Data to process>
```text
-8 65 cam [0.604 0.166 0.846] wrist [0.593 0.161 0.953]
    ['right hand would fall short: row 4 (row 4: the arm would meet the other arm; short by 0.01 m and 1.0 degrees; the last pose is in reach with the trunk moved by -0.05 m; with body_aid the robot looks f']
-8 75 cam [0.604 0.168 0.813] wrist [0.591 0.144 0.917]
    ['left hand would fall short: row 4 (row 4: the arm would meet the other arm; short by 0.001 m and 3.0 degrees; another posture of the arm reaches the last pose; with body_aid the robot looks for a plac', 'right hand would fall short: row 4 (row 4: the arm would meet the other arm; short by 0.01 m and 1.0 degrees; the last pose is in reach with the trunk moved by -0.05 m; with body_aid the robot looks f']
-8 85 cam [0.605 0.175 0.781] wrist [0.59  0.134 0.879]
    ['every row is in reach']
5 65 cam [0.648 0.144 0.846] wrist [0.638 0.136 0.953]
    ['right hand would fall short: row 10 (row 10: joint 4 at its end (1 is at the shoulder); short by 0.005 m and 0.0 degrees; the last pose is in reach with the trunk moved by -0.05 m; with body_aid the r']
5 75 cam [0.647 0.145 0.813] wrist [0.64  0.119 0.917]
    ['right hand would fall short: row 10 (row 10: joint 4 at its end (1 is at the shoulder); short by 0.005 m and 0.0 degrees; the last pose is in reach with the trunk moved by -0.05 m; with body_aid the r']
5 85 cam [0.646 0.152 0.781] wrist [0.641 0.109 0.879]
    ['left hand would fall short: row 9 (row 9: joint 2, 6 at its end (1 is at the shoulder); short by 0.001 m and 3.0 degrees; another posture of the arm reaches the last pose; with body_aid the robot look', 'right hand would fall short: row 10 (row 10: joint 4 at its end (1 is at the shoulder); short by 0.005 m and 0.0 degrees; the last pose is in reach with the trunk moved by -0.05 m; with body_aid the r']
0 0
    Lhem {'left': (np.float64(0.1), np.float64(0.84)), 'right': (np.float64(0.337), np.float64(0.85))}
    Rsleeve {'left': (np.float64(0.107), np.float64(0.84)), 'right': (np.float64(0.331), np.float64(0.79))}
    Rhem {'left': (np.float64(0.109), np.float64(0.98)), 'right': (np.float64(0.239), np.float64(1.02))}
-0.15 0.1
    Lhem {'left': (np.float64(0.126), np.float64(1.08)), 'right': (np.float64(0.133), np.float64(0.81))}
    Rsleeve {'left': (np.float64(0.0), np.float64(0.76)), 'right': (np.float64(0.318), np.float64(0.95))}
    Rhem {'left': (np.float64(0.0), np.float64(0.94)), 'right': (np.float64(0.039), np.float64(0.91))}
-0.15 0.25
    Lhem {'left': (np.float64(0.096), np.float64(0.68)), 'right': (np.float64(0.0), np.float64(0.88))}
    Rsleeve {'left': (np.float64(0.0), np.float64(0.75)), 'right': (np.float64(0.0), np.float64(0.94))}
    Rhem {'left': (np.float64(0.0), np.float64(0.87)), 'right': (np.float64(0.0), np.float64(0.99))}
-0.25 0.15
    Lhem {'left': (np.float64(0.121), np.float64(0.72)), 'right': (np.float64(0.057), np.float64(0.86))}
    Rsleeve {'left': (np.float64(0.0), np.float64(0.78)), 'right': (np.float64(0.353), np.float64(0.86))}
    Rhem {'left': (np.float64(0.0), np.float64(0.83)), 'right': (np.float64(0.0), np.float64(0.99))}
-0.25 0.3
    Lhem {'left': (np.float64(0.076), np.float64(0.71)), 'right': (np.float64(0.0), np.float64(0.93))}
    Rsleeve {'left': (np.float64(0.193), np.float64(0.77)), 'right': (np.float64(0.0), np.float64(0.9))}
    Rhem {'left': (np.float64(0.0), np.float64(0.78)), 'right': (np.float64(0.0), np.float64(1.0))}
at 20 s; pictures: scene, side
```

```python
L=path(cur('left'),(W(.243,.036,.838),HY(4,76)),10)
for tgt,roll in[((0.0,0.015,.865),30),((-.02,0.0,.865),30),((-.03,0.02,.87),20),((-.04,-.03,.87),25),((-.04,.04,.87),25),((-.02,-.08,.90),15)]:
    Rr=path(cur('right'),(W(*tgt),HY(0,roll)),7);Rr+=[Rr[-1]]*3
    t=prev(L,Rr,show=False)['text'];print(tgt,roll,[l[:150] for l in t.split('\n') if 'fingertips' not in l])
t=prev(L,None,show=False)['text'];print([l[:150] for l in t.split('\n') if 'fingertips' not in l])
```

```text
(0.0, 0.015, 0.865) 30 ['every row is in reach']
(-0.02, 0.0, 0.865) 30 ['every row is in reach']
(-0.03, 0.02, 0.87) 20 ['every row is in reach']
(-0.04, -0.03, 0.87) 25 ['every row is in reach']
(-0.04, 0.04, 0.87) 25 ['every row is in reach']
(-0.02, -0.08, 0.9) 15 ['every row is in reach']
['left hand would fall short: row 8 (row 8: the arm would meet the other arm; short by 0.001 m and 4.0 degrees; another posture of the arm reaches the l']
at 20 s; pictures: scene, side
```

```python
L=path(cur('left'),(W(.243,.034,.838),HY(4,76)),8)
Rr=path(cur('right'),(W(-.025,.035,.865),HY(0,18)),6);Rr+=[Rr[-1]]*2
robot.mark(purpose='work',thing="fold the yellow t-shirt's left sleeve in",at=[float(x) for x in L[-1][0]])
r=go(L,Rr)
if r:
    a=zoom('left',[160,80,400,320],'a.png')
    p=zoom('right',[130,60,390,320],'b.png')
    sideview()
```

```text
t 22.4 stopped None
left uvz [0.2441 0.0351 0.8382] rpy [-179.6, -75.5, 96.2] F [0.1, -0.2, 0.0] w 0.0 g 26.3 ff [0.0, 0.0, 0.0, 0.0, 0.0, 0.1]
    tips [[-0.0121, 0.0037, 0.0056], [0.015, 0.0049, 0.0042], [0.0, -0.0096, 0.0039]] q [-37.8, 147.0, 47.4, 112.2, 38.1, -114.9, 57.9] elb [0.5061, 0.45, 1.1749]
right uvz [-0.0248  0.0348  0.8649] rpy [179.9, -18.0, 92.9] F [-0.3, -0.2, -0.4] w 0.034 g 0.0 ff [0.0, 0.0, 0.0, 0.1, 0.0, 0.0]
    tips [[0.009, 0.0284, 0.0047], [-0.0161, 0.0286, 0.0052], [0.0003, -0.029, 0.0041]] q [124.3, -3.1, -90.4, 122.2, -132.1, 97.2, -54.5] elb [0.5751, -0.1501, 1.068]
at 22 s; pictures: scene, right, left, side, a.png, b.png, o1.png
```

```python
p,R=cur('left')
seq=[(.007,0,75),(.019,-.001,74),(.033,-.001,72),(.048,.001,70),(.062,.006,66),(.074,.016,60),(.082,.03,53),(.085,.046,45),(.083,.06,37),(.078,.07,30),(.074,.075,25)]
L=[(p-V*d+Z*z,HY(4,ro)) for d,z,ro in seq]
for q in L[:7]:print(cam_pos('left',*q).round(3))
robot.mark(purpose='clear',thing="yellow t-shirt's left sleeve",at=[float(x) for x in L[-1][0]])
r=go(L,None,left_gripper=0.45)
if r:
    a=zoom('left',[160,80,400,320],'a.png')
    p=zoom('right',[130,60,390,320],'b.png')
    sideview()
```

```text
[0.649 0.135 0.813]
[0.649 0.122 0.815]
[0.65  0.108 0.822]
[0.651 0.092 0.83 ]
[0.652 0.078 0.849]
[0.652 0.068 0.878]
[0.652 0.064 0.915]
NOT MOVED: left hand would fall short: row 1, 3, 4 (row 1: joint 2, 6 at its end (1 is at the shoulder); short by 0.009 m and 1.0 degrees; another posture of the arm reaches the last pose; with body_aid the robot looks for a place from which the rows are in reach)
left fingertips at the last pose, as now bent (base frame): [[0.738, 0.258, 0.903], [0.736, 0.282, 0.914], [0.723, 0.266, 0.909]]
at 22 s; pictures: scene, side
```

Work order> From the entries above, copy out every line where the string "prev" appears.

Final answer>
    t=prev(L,Rr,show=False)['text'];print(tgt,roll,[l[:150] for l in t.split('\n') if 'fingertips' not in l])
t=prev(L,None,show=False)['text'];print([l[:150] for l in t.split('\n') if 'fingertips' not in l])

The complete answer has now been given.